Сагайдачный вместе с другими казаками вышел на берег. Джура сошел с коня и кланялся еще ниже. Выражение лица его выдавало сильное беспокойство.
— Джура Яремо! — сказал Сагайдачный, пытливо глядя в глаза прибывшему.
— Это ты не со своими коньми гуляешь и тягели червонные, от пол до ворота золотом шитые, не свои носишь, не своею саблею булатною и пищалью семипядною владеешь. Верно, ты своего пана убил?
Москаль порывисто тряхнул волосами.
— Нет, батюшка господин кошевой, атаман войсковый! — заговорил он торопливо.
— Я своего пана не убил и не истребил — ни боже мой! — и молодой души не губил... Это на меня затея, напраслина — видит бог! Мой пан лежит там, на лугу, в поле, простреленный, посеченный острыми саблями — татары его зашибли смертно... Помирает он ноне... Я прошу вашу милость Христом-богом — прикажите вашим молодцам на луг идти и моего господина и других казаков честно похоронить.
— И других козаков? — спросил Сагайдачный.
— Так точно, ваша милость. Всех татары посекли... Всех, ваша милость, зашибли, всех до единого, окаянные.
Скоро казаки были уже на поле, на котором лежали их побитые товарищи... И на Федоре Безридном сидел уже ворон и подбирался к его глазам: глаза эти продолжали смотреть на то же голубое небо, но уже не видели его...

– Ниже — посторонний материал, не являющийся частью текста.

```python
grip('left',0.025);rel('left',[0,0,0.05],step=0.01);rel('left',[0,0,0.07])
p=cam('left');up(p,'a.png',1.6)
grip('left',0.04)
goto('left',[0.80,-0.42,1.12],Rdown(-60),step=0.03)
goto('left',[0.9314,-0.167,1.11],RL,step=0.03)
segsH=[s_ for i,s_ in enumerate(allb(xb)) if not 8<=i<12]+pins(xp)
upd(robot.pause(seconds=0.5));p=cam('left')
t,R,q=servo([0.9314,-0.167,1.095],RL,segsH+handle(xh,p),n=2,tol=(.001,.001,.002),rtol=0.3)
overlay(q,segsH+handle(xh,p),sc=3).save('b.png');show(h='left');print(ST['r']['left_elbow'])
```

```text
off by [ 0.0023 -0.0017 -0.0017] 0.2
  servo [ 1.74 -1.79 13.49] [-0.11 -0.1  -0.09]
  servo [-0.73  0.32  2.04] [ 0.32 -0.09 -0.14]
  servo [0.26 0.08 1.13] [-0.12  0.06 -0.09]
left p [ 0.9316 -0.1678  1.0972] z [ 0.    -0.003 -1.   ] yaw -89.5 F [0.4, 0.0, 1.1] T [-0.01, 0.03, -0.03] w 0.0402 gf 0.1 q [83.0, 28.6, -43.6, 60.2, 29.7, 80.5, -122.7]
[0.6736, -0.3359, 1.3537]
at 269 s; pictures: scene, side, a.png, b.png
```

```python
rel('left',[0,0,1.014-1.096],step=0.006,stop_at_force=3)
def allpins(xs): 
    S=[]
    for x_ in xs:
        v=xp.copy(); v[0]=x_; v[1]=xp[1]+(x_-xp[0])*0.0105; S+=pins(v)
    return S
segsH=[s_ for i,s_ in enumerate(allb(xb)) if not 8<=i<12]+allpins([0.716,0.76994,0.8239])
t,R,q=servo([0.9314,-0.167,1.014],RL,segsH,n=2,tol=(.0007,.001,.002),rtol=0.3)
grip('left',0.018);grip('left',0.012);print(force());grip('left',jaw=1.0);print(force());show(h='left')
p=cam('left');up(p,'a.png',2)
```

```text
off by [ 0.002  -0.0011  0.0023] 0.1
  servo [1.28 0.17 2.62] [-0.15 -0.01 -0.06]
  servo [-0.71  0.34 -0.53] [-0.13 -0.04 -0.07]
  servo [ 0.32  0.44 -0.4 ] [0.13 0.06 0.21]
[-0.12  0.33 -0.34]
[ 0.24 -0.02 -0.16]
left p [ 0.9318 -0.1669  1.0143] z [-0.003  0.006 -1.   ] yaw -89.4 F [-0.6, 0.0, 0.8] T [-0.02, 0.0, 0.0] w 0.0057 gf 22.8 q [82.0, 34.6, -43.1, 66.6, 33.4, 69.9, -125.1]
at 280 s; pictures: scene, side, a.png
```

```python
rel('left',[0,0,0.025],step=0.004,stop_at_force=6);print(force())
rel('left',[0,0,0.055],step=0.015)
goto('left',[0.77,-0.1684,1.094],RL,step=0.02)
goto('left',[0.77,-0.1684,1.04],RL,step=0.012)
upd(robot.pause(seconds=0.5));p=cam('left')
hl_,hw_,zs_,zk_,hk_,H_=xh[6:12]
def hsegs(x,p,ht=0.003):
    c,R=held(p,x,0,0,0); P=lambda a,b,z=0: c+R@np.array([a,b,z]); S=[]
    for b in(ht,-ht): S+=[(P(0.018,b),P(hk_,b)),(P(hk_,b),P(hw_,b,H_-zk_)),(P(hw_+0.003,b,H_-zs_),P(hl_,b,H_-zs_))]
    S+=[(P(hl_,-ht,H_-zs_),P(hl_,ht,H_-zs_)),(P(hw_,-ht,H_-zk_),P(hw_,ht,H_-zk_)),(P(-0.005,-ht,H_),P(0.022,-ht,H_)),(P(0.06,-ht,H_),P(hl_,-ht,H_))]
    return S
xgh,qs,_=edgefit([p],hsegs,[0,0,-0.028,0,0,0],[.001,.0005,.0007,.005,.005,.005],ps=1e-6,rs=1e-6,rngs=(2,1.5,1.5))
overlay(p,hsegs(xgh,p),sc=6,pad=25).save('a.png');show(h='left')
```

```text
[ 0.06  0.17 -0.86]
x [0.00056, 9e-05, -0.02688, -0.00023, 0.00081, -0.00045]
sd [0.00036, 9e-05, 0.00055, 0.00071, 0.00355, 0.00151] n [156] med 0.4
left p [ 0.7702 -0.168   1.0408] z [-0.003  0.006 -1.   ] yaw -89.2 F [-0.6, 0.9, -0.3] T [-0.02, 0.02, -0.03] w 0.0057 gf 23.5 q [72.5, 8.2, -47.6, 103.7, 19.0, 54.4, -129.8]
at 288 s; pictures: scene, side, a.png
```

Быстро казаки выкопали могилы своим павшим товарищам; копали суходол саблями, а шапками и приполами землю выносили из глубоких ям...
Федора Безридного, как общего любимца, накрыли червонною китайкою и на могиле, в головах, вместо креста копье его боевое воткнули, а к копью привязали белую хусточку — платок. Всем остальным павшим товарищам честь отдали продолжительною стрельбою из мушкетов.
Во время стрельбы из-за горы показались знамена и всадники, а затем целые отряды. Это были польские отряды, которые, под начальством князя Вишневецкого и других панов, гнались за опустошавшими Украину татарскими загонами. От них-то и убегали с богатою добычею те татары, которые на пути встретили небольшой отряд казаков, высланных Сагайдачным в обход и в тыл Кызы-кермену, и всех их перебили. Тут погиб и Федор Безридный.